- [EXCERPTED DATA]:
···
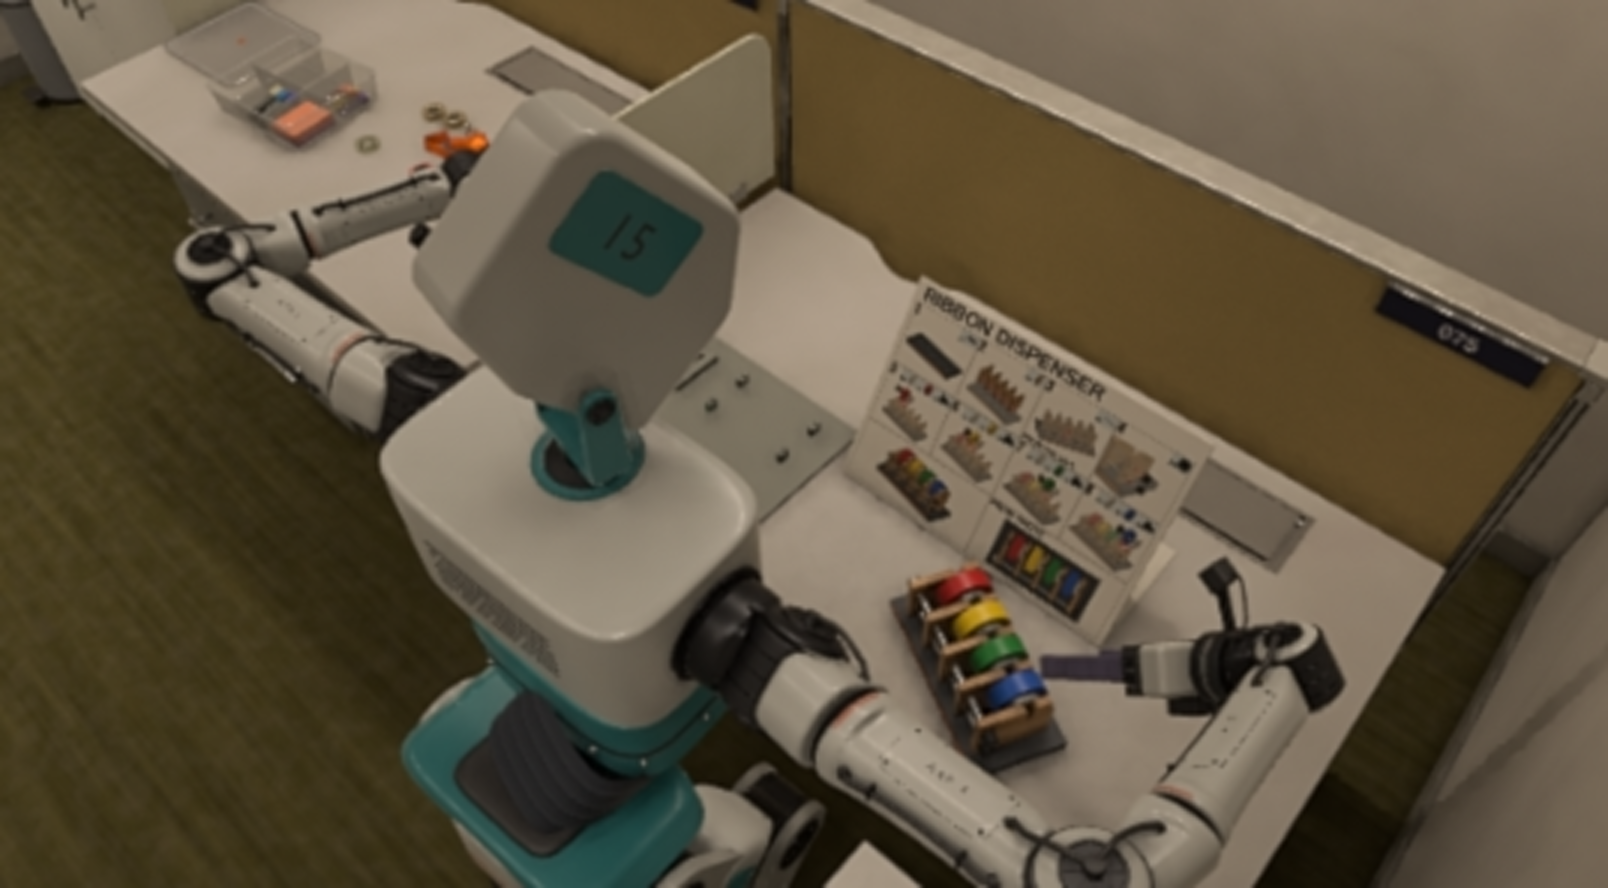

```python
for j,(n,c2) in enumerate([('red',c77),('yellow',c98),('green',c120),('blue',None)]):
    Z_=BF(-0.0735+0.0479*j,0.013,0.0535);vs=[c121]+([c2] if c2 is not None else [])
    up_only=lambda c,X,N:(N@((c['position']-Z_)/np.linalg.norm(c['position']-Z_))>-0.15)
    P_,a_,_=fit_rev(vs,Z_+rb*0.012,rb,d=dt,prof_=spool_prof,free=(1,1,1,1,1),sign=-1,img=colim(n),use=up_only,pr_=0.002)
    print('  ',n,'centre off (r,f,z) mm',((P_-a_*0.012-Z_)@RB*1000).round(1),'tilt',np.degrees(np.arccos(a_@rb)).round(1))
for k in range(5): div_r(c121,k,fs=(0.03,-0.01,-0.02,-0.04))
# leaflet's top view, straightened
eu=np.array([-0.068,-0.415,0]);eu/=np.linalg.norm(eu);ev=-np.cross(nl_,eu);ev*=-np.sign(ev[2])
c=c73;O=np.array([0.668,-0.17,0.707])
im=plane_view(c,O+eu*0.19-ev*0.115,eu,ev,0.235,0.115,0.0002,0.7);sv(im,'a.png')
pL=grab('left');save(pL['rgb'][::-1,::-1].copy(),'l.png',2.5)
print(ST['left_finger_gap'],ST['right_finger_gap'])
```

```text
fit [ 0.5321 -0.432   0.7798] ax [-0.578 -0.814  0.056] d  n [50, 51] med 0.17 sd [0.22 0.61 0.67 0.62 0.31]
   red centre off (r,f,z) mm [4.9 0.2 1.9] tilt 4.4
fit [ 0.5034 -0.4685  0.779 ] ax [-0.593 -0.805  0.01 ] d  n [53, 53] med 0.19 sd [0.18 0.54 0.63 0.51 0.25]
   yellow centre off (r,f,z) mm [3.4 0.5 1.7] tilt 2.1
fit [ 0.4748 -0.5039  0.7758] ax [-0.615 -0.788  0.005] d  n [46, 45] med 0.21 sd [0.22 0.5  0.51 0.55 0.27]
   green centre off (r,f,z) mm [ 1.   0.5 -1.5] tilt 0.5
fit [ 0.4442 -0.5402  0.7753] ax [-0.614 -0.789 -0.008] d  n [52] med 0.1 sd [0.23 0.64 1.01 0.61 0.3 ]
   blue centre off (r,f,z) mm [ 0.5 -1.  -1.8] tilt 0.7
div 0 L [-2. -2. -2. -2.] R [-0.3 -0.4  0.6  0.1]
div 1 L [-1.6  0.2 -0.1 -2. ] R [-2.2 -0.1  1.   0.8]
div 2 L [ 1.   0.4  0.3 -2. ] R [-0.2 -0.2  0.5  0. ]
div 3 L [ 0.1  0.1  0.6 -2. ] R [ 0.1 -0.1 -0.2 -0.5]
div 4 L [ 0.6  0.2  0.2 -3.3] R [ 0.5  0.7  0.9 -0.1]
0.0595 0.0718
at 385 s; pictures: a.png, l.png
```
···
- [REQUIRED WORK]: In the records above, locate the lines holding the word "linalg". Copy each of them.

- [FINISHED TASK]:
    up_only=lambda c,X,N:(N@((c['position']-Z_)/np.linalg.norm(c['position']-Z_))>-0.15)
eu=np.array([-0.068,-0.415,0]);eu/=np.linalg.norm(eu);ev=-np.cross(nl_,eu);ev*=-np.sign(ev[2])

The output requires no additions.